Il municipio di Cagliari
L’aumento dei costi energetici e del carburante rischia di avere effetti a catena anche sui bilanci dei Comuni sardi. A lanciare l’allarme è Ignazio Locci, che richiama l’attenzione sulle difficoltà che gli enti locali potrebbero trovarsi ad affrontare già nel breve periodo.
Secondo il presidente del Consiglio delle autonomie locali, l’impatto del «caro energia» non si limiterà al settore dei trasporti, ma coinvolgerà direttamente anche la gestione dei servizi pubblici. Il rischio è quello di compromettere la capacità di programmazione delle amministrazioni, nonostante il recente incremento di 100 milioni di euro del Fondo unico destinato ai Comuni.

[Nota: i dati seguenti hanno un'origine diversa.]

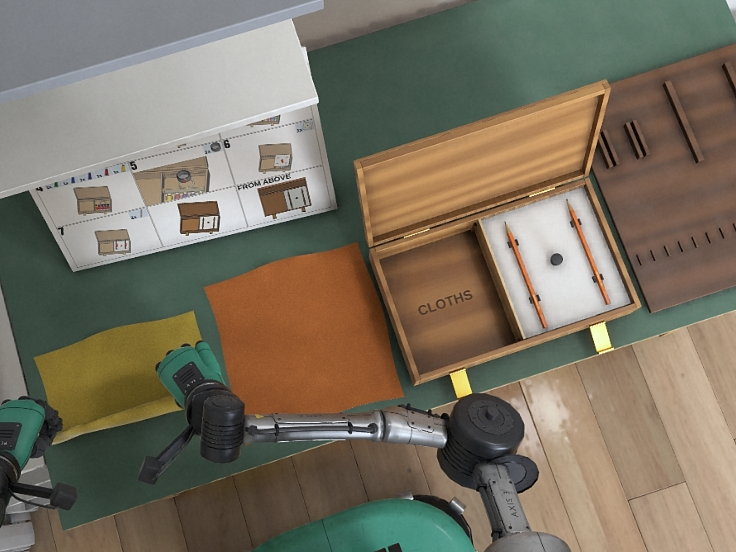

Locci sottolinea la necessità di intervenire tempestivamente, rafforzando la dotazione finanziaria a disposizione degli enti locali. In vista della prossima variazione di bilancio regionale, propone l’istituzione di un fondo straordinario che possa sostenere non solo i Comuni, ma anche le famiglie e le piccole attività economiche più esposte agli effetti dei rincari.
L’obiettivo è evitare che l’aumento dei costi operativi si traduca in una riduzione dei servizi essenziali per i cittadini o in un blocco degli investimenti programmati. Un’attenzione particolare viene richiesta anche per la gestione delle nuove risorse derivanti dall’accordo tra Regione e Governo sulla vertenza entrate, che potrebbero rappresentare un’opportunità per rafforzare il sistema.
La richiesta, dunque, è quella di una risposta strutturata e tempestiva, capace di garantire stabilità finanziaria agli enti locali e continuità nei servizi offerti alle comunità.